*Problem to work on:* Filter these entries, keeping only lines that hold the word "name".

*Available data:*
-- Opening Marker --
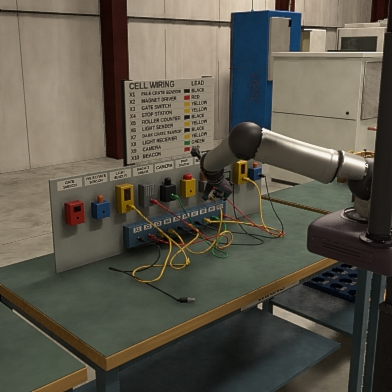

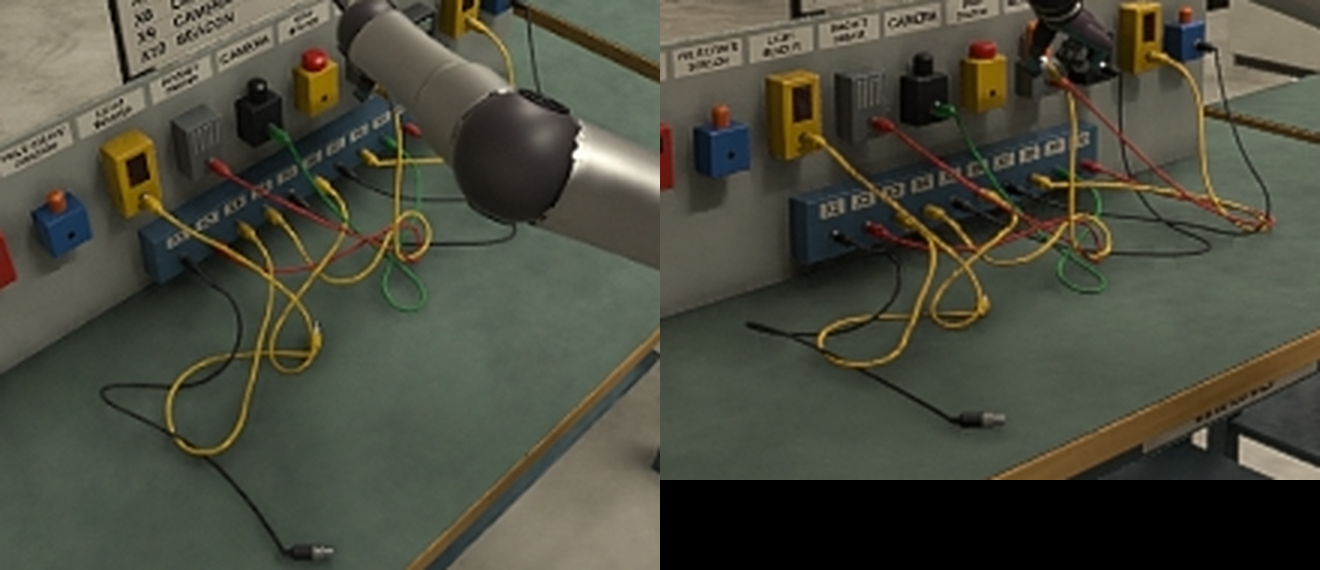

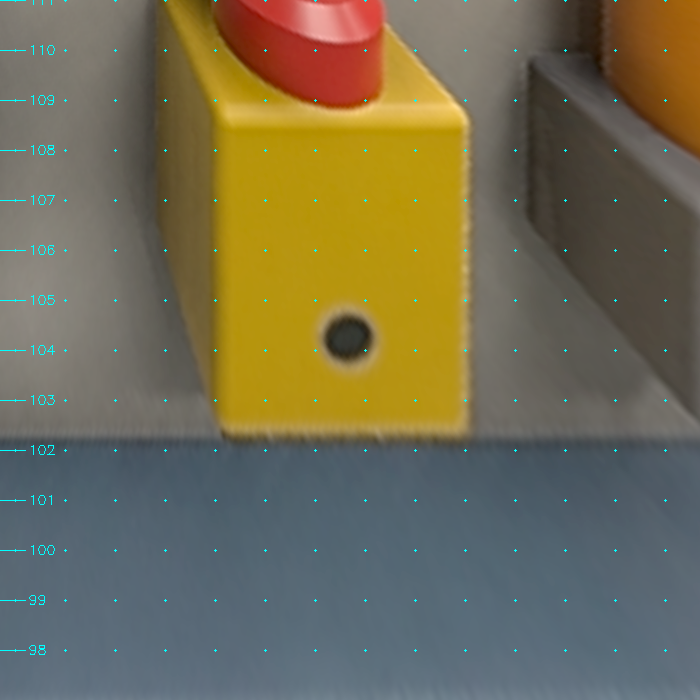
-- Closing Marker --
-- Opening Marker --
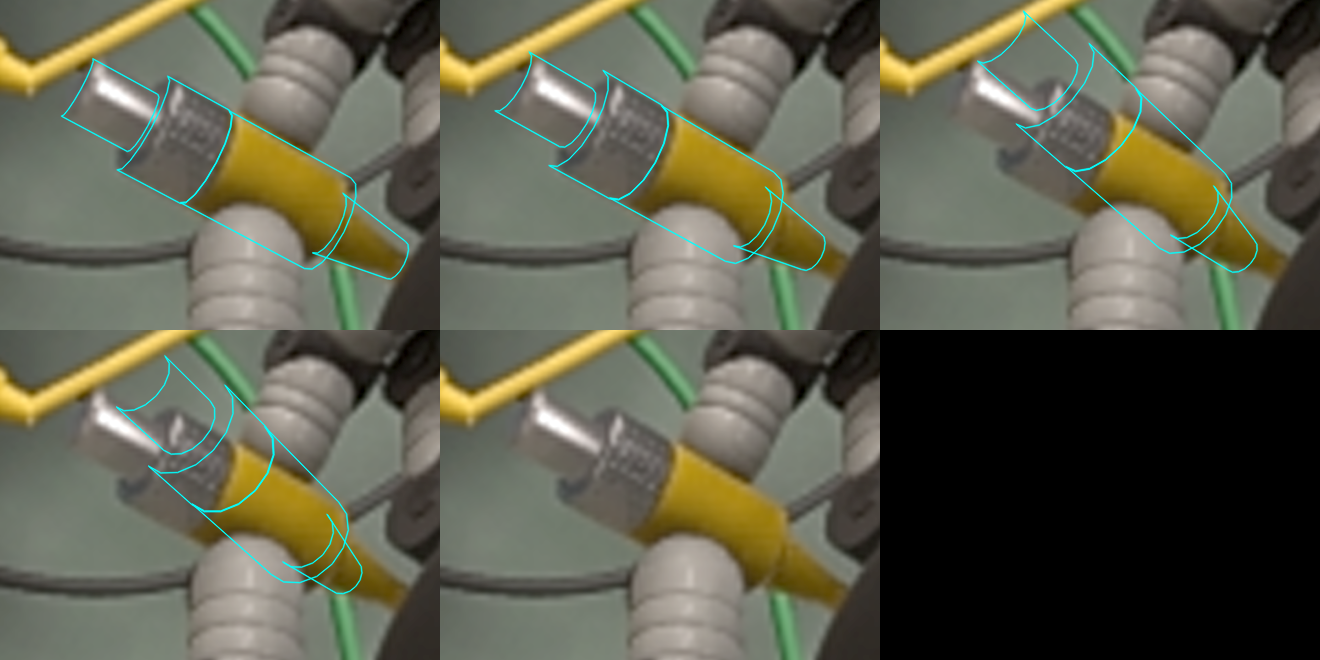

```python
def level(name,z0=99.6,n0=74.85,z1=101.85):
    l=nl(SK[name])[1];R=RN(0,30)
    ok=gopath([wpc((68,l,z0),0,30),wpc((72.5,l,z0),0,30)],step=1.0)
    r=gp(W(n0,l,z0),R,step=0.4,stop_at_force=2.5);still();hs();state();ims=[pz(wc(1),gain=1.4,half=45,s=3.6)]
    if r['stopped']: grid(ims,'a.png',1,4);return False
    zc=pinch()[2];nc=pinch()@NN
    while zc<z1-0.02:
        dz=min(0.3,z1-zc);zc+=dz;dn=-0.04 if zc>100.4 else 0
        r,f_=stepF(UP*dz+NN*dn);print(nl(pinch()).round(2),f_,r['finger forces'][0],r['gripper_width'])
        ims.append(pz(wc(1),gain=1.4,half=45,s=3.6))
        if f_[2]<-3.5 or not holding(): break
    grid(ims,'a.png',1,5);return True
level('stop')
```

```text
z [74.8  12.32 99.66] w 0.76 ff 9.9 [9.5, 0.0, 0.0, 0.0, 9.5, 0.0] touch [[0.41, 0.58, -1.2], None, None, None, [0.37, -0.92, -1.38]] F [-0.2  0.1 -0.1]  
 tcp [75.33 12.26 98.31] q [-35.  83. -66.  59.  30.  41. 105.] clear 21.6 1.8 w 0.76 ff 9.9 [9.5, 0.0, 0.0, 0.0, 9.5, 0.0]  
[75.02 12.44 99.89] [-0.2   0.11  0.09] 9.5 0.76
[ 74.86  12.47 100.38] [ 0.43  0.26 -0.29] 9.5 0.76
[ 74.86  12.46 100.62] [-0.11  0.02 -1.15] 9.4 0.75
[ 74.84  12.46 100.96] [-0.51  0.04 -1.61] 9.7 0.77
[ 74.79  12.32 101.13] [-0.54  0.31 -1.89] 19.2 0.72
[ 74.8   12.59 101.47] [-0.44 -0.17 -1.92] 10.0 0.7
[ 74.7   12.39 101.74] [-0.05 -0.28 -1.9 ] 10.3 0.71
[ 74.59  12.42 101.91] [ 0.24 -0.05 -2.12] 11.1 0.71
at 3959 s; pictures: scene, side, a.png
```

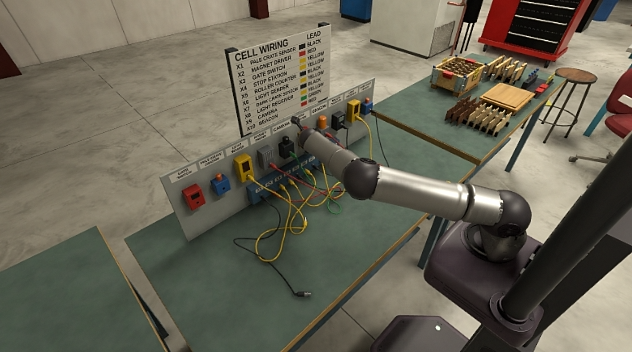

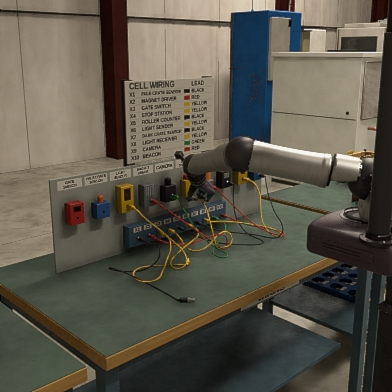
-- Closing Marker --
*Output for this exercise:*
def level(name,z0=99.6,n0=74.85,z1=101.85):
    l=nl(SK[name])[1];R=RN(0,30)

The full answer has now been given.